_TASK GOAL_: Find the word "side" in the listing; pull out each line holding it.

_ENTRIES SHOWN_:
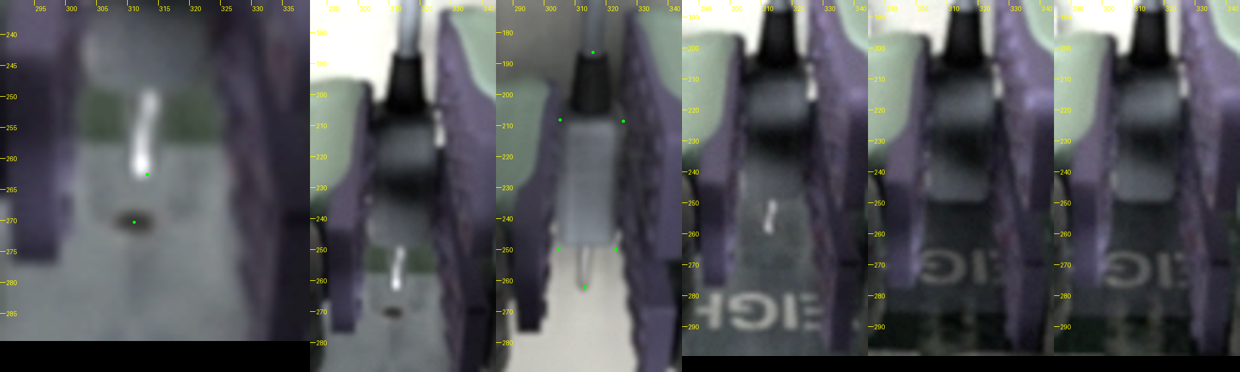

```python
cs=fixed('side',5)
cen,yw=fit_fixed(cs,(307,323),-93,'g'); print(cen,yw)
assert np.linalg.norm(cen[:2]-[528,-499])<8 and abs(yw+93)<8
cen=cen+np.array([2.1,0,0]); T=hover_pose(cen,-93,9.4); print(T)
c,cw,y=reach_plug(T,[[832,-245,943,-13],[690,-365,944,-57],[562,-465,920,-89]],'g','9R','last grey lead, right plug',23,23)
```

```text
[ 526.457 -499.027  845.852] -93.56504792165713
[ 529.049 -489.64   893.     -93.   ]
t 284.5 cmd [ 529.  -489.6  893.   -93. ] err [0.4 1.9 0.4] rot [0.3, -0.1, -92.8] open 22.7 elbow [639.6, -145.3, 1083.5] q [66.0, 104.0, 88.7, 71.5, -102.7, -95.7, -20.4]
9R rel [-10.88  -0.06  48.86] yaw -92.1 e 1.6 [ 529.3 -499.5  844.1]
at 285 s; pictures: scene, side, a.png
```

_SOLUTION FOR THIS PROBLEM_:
cs=fixed('side',5)
at 285 s; pictures: scene, side, a.png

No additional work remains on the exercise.